Problems in construction timelines and general delays have put the Terrazzo high-rise in The Gulch on the legal defensive on multiple fronts.
A recently filed suit by subcontractor Baker Glass Co. claims Terrazzo’s developers and their general contractor, Nashville-based Parent Company, haven’t paid what they owe to Baker, which installed windows and doors on the 14-story building.
In the suit, Antioch-based Baker also lays claim to $526,000 in liens against the property. Through Liberty Mutual Insurance Co., Parent has secured bonds against those claims — a guarantee of sorts that whatever debts are owed will be paid.
Changes in work orders and construction delays during the building of the $68 million condo and office tower cost $1.92 million in materials and labor, according to the suit filed Sept. 10 in Davidson County Chancery Court. The complaint, which names Terrazzo, Parent and all those who have bought units in Terrazzo as defendants, also asks for $6 million in punitive damages.
The suit is not a problem for the development as a whole, but rather about which company deserves to get paid how much, said Parent Partner Jim Brownlee, who oversaw the project. He said his company has a right to money from the project for the work it has completed, and that it plans to dispute the claims by Baker.
“Basically, it’s a squabble between Baker Glass and us, though they put everybody in the world in there,” Brownlee said. He added that in regard to construction contracts, the project did not come in behind schedule, although changes did have to be made to reach the planned opening dates this past March.
Terrazzo had initially been scheduled to open in 2007, according to early announcements by the project’s developer, Charlotte, N.C.-based Crosland. Jim Baker, president of the firm that bears his name, declined comment. Brad Scarbrough, attorney for the company, said only that the suit “speaks for itself.”

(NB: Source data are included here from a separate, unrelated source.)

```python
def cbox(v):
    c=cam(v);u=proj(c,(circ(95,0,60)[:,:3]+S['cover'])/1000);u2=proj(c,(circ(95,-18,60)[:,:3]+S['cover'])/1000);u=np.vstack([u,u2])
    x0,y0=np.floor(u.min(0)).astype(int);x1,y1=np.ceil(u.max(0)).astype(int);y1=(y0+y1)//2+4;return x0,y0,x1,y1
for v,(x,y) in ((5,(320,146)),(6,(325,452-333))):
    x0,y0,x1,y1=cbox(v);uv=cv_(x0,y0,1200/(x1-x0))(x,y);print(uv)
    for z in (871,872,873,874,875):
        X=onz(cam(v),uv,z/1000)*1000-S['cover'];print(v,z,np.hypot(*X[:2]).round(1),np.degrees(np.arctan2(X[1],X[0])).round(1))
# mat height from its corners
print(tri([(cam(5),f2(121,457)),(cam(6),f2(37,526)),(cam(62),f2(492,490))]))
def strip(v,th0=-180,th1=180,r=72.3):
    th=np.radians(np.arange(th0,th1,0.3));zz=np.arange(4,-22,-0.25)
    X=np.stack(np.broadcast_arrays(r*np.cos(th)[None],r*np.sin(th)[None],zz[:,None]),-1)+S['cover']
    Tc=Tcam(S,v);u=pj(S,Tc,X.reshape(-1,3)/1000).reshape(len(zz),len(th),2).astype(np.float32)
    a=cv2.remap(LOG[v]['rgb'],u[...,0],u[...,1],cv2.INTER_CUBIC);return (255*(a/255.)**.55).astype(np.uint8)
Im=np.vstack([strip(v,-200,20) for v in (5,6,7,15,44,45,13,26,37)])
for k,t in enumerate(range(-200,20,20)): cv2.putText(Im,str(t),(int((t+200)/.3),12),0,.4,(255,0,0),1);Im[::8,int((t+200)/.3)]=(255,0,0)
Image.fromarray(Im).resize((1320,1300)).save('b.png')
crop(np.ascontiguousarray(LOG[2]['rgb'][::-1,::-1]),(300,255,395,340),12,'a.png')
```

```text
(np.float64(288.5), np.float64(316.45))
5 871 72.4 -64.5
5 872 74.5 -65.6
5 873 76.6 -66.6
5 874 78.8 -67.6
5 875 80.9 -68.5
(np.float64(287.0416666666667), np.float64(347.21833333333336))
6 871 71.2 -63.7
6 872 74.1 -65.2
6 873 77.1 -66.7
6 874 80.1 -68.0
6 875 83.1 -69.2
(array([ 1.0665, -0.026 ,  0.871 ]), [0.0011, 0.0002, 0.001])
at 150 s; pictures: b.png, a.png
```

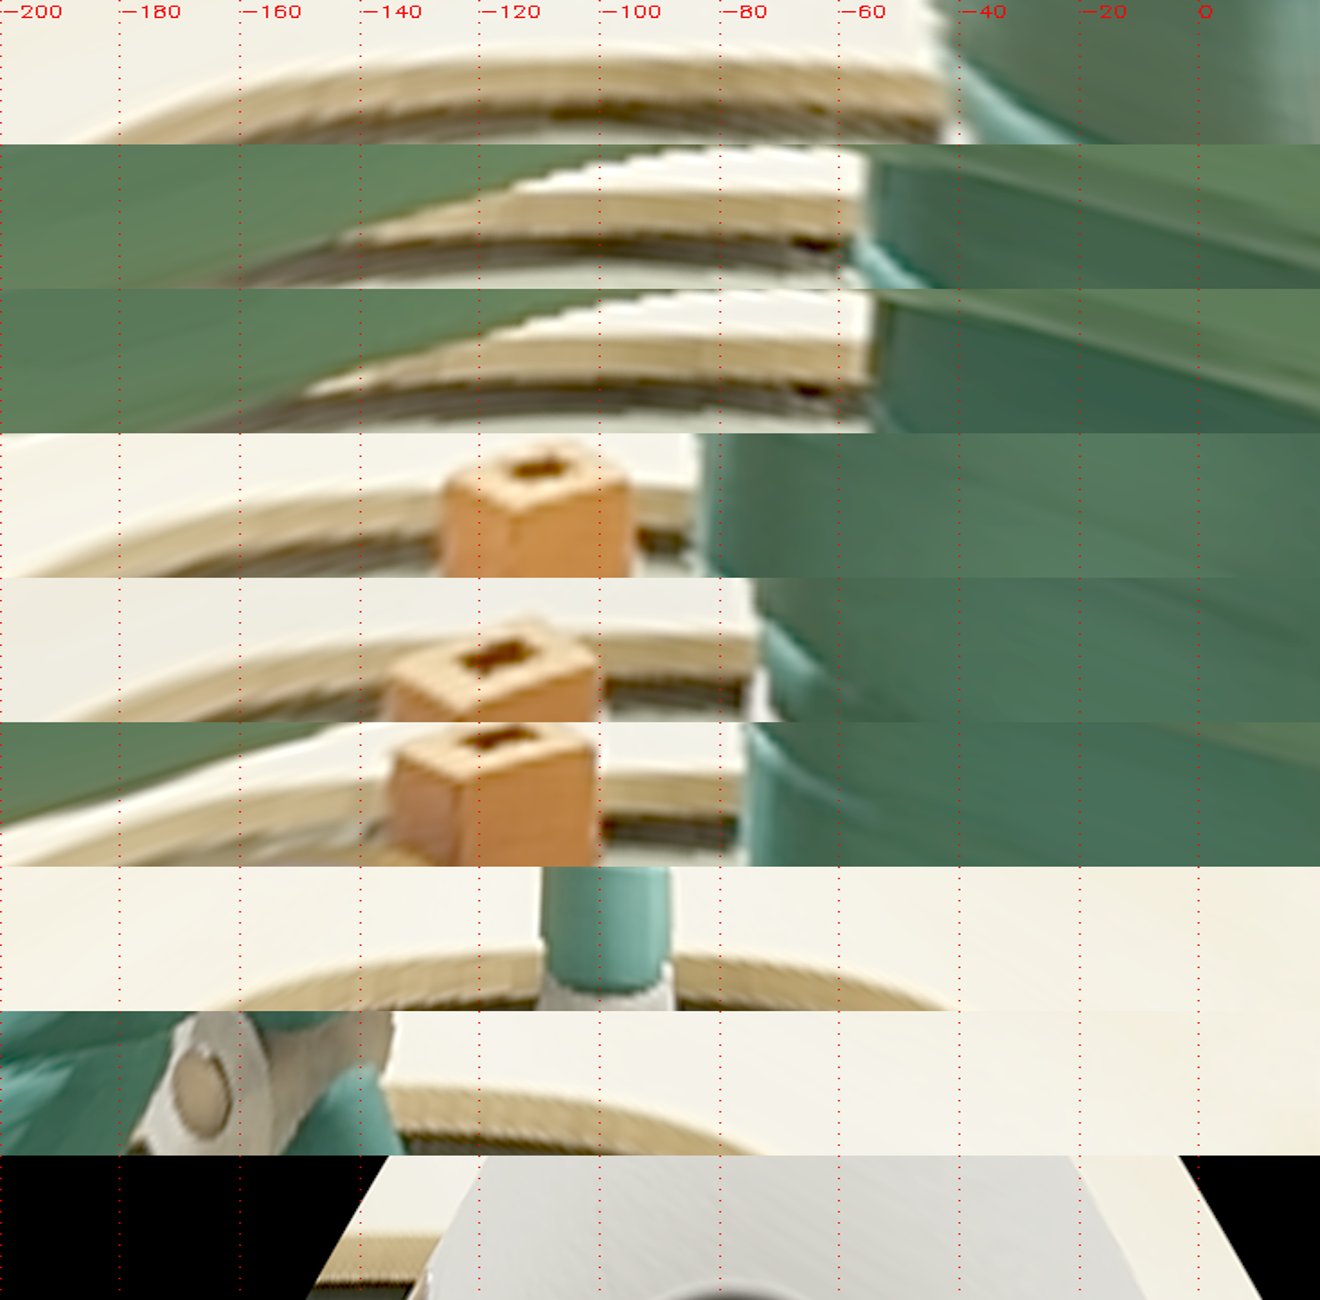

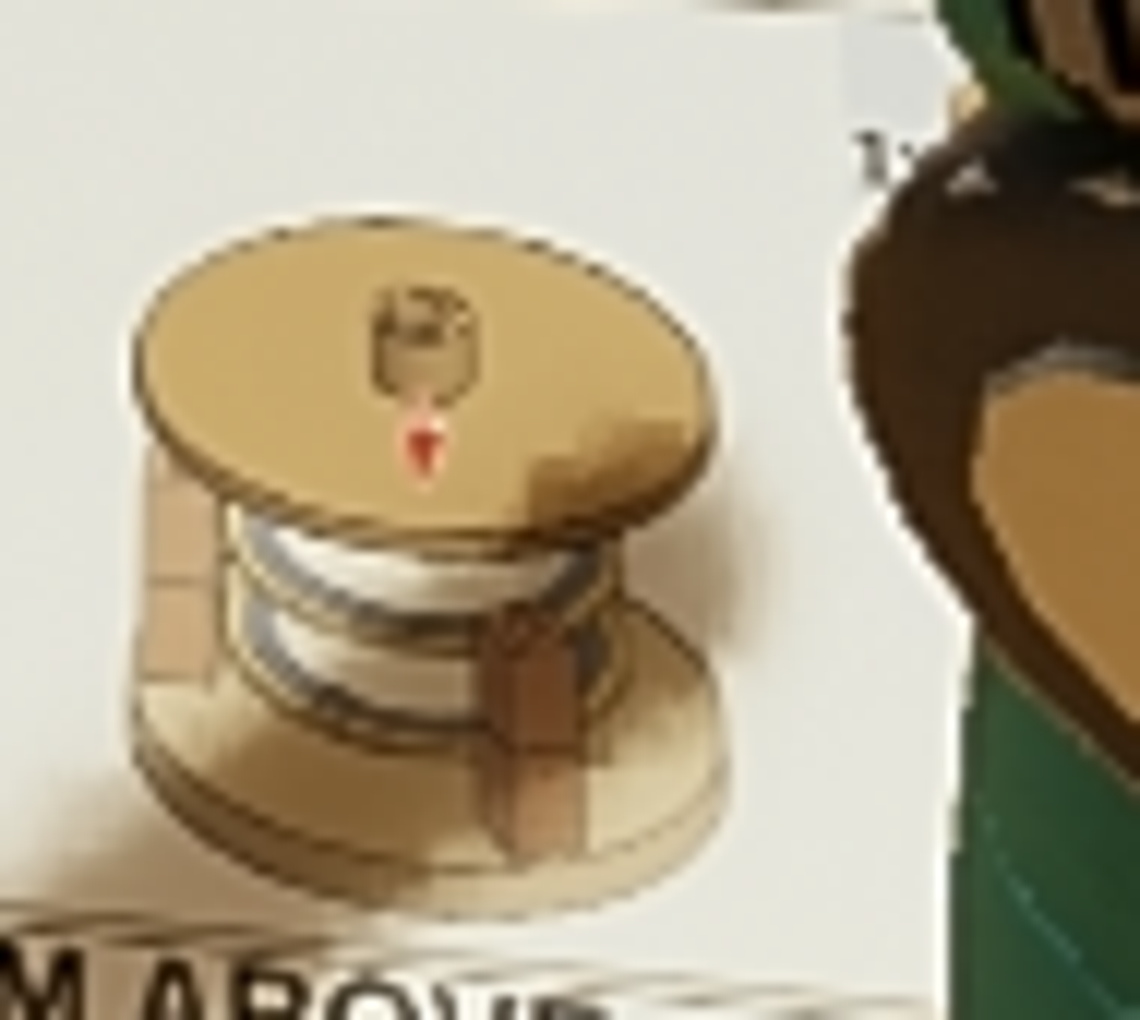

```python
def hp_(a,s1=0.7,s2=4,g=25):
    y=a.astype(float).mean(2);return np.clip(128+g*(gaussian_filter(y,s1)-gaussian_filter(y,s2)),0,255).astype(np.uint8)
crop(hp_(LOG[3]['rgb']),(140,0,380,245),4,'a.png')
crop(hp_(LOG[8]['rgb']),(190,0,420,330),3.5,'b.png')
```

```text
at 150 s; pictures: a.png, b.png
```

Chris Dunn, attorney for Terrazzo, also declined to comment on the details of the suit, other than to say that the dispute was between the general contractor and its subcontractor. He also noted that the liens filed by Baker had been bonded off in the Liberty Mutual deal.
“Baker’s lawsuit will not impact any existing Terrazzo homeowners or my client’s ability to close new contracts," Dunn said in a written response to questions regarding the suit.
The project has sold a total of 14 condos since March – about 12 percent of the building’s 117 residential units. Together, the sales produced revenues of $5.5 million before marketing and brokerage costs are deducted.
More units might have been closed if some buyers who had agreed to purchase units weren’t suing the projects developers in federal court. There, they have accused the developers of failing to comply with federal regulations required under the Interstate Land Sales Full Disclosure Act, which requires detailed disclosures of a project’s finances if it contains more than 100 residential units and takes more than two years to build. (There are multiple exemptions available to developers under the law.)
In two of those federal cases, the judges have approved motions to protect from public access some information presented as evidence — specifically financial and business-related information that wouldn’t have been disclosed if not for the case. It is very common for judges to approve such motions, said Baker Donelson Bearman Caldwell & Berkowitz attorney Larry Papel, who is not involved in the cases.
Baker, which booked 2008 revenues of $14 million, was acquired this past spring by Philadelphia-based private equity firm Larsen MacColl Partners for about $7 million. Jim Baker is expected to remain with the company until at least 2011, according to the company.
United States District Court
Garden City Employees Retirement System v. Psychiatric Solutions Inc. Filed Sept. 21. In the first of at least four putative (and essentially identical) class actions filed against Franklin-based Psych Solutions, a Michigan investment fund claims the behavioral hospital operator misled investors about the scope and timing of government investigations into patient safety problems at its Riveredge facility in Illinois.
Through their public statements over the course of 2008 and into early 2009, President and CEO Joey Jacobs, Executive Vice President Brent Turner and Chief Accounting Officer Jack Polson artificially inflated their stock’s price, the suit alleges, and “engaged in acts, practices and a course of business that operated as a fraud or deceit.” The court asks for class certification and unspecified damages.
Darren J. Robbins, David C. Walton and Catherine J. Kowalewski of California firm Coughlin Stoia Geller Rudman & Robbins are leading the case. Local attorneys for the plaintiff are George E. Barrett, Douglass S. Johnston Jr. and Timothy L. Miles of Barrett, Johnston & Parsley in Nashville.
Equal Employment Opportunity Commission v. Southeastern Telecom Inc. Filed Sept. 22. The federal watchdog agency claims the Nashville-based company improperly dismissed an employee who had complained of gender discrimination. Its lawsuit states the retaliation represents a violation of the woman’s civil rights.
Suzanne Sword, an account executive with Southeastern Telecom, had complained to her supervisors about how sales accounts were distributed in the office, stating she felt the distribution was based on gender, the suit says.
After receiving the complaint, the company disabled Sword’s e-mail account and computer. She was fired a week later.
“Retaliation against employees who exercise their federally protected rights is strictly prohibited under federal law,” said the EEOC’s Memphis office director, Katharine W. Kores in a press release.